1)「つくる責任・つかう責任」等SDGsの2030年目標達成に向けて・・・

使用済みカーテンの大半は焼却・廃棄処分されており、コントラクトだけでなく一般家庭用カーテンも対象とした「カーテンの回収・リサイクルシステム」の構築と具体的成果の実現が急がれます。
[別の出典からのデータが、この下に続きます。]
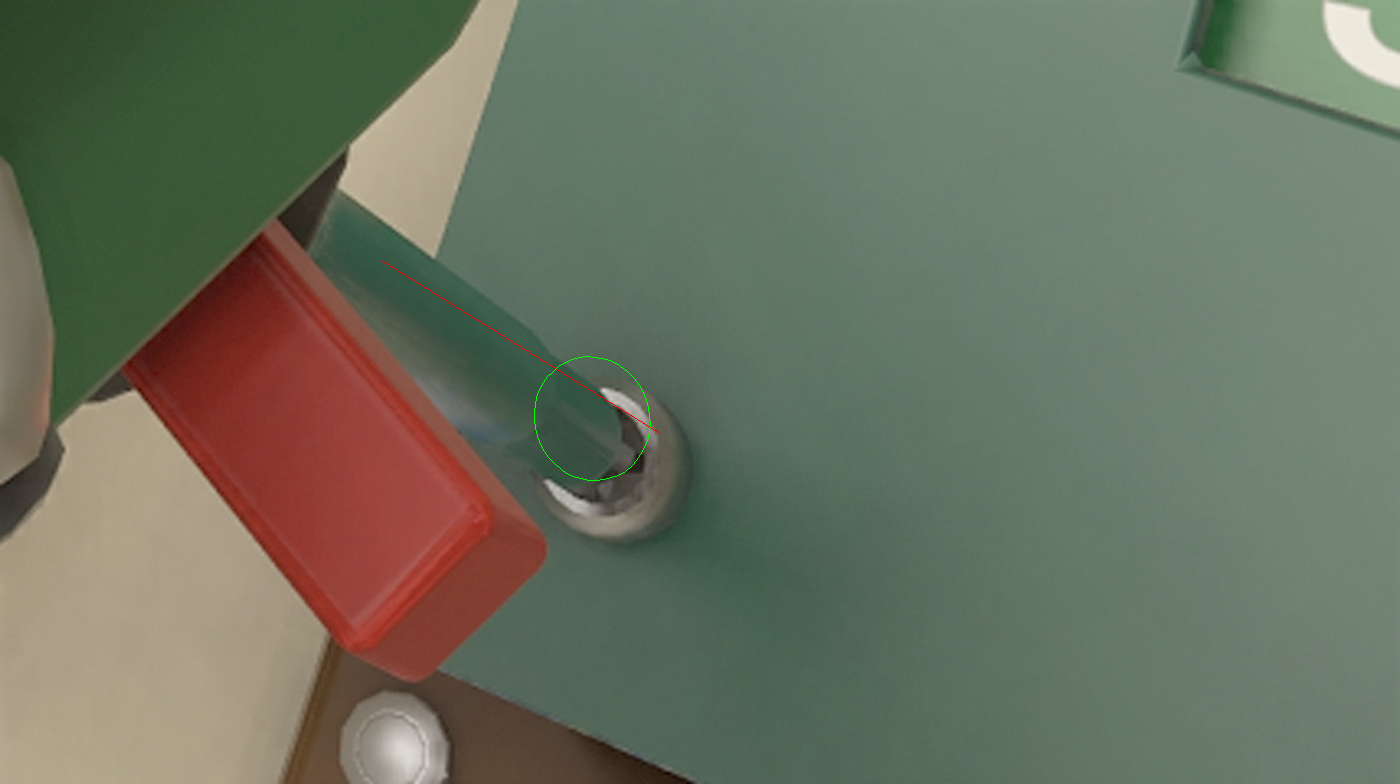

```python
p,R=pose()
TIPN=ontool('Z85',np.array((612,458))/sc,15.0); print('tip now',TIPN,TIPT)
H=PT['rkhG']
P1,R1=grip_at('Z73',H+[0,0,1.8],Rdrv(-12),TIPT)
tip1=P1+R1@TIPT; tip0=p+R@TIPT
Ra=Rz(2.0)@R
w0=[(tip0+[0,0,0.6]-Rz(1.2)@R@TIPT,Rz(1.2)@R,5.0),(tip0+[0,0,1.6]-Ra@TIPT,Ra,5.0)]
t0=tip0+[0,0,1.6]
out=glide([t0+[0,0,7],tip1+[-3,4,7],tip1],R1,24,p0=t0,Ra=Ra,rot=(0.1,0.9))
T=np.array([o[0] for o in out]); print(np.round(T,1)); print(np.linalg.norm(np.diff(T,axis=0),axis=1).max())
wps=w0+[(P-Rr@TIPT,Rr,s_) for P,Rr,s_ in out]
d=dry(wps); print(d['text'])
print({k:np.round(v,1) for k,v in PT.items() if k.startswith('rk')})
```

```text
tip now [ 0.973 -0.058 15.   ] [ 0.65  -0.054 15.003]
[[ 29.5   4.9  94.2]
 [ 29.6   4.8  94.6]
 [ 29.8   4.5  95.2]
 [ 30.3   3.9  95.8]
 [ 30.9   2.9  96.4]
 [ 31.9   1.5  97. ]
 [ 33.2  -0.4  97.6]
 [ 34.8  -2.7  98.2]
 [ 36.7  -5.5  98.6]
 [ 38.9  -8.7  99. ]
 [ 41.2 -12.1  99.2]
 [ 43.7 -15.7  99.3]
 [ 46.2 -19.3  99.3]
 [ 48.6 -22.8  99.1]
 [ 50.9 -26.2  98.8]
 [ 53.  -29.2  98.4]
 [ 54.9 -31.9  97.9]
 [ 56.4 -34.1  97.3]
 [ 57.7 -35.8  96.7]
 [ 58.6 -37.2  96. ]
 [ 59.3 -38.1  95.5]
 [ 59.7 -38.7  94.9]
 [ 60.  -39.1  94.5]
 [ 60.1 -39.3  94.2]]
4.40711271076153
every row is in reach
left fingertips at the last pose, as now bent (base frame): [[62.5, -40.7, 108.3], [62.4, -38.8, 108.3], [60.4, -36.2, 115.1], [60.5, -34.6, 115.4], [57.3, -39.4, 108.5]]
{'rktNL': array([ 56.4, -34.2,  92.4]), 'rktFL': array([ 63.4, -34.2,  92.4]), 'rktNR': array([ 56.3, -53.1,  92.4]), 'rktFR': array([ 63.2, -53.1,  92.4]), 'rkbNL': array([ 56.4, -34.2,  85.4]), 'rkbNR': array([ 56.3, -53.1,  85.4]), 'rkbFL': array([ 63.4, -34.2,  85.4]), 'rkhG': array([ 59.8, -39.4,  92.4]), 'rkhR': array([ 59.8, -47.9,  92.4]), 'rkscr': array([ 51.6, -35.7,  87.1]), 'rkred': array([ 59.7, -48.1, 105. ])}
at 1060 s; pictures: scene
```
カーテンに限らず、近年大きく市場拡大を図ってきたブラインド、ロールスクリーン等メカモノにおいても「回収・分別・リサイクル」システムの構築が急がれるところです。

2)「つくる責任」において・・・ 

廃棄物自体そのものを減らす、不要になったカーテン,ブラインド等の単純焼却・埋立処分量の削減は喫緊の重要課題であり、これからは分別し易い、リサイクル容易な、資源循環型の製品の開発、技術開発が重要になってきます。

3)資源の有効活用による循環型社会の実現に向けて・・・

アルミ窓、樹脂窓等サッシ業界においては、東京大学、東北大学、富山大学との産官学連携による、アルミリサイクル技術の確立等に向けた取り組みが既に進んでおります。

インテリア業界も出遅れることなく、2030年のSDGsの開発目標達成に向けて、川上から川中、川下に至る全員参画型の取り組みによる資源循環型社会の実現をめざし、サステナブル志向時代の要請に応えていきたいものです。